One of them is the perception that you had some choice over the inconsistency.
So, sometimes in cognitive dissonance studies, what they'll have people do is
agree to write some essay arguing against their own beliefs.
So, if you don't believe that your school should raise tuition, if you agree to
write an article saying that your school should increase tuition, then that would
be a case of dissonance.
However, it would only make you feel that dissonance and that motivation to
resolve inconsistency
if you felt like you had a choice over whether or not you wrote that essay. If
you didn't have any choice... if someone literally says, "You have to write an
essay before we can let you leave,
and it has to say 'tuition increase is good,'"
well then, you didn't have any choice over it, and it's not really that big of a
problem.
It's when you realize that you did have a choice and you chose to do the thing
that contradicts your own opinions that you have to then find some comfort
within yourself by resolving an inconsistency.
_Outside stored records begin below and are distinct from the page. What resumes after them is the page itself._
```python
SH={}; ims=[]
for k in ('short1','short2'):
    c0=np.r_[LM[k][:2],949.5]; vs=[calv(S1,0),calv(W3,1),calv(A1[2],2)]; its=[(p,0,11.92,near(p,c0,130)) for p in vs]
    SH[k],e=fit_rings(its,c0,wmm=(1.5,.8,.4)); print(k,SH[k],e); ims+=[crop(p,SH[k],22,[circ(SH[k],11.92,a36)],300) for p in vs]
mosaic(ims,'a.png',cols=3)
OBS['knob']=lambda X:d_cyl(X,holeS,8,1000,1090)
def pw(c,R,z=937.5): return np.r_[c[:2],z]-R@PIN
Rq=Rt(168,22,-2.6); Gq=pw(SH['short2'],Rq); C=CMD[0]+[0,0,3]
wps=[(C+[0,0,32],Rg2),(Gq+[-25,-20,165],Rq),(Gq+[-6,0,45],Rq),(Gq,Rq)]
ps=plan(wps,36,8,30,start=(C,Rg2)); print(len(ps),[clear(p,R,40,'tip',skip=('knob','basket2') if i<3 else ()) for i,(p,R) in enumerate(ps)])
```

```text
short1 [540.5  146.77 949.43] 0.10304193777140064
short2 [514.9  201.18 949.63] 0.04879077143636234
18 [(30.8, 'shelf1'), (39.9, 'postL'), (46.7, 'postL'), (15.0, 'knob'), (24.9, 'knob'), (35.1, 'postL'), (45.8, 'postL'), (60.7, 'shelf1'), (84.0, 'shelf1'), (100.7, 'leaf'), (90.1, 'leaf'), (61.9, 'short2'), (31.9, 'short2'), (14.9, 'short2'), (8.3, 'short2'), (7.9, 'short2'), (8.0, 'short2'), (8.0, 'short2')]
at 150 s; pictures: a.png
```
In this case, convincing
yourself that you actually do like tuition increase. The other thing that
has to be there,
according to a bunch of research, is the perception of "aversive consequences."
In other words, you have to think that the inconsistency in your thoughts is
going to play out poorly for some reason in the future.
So, let's say you did write that essay saying tuition increases good.
If you believe that a school administration is going to read that
essay and then say, "Hey, you know, students think this is a good thing to do!",
there is a negative consequence. There is a negative consequence of your
inconsistent actions.
Now you're even more motivated to resolve the inconsistency and figure out
a way to think that tuition increase actually is a good thing to do.
Hopefully this helps clarify what cognitive dissonance is.
Now the next time you're at a party and someone throws around the term
"dissonance" (because you go to some pretty crazy parties),
you'll now be able to nod your head and actually know what they're talking about.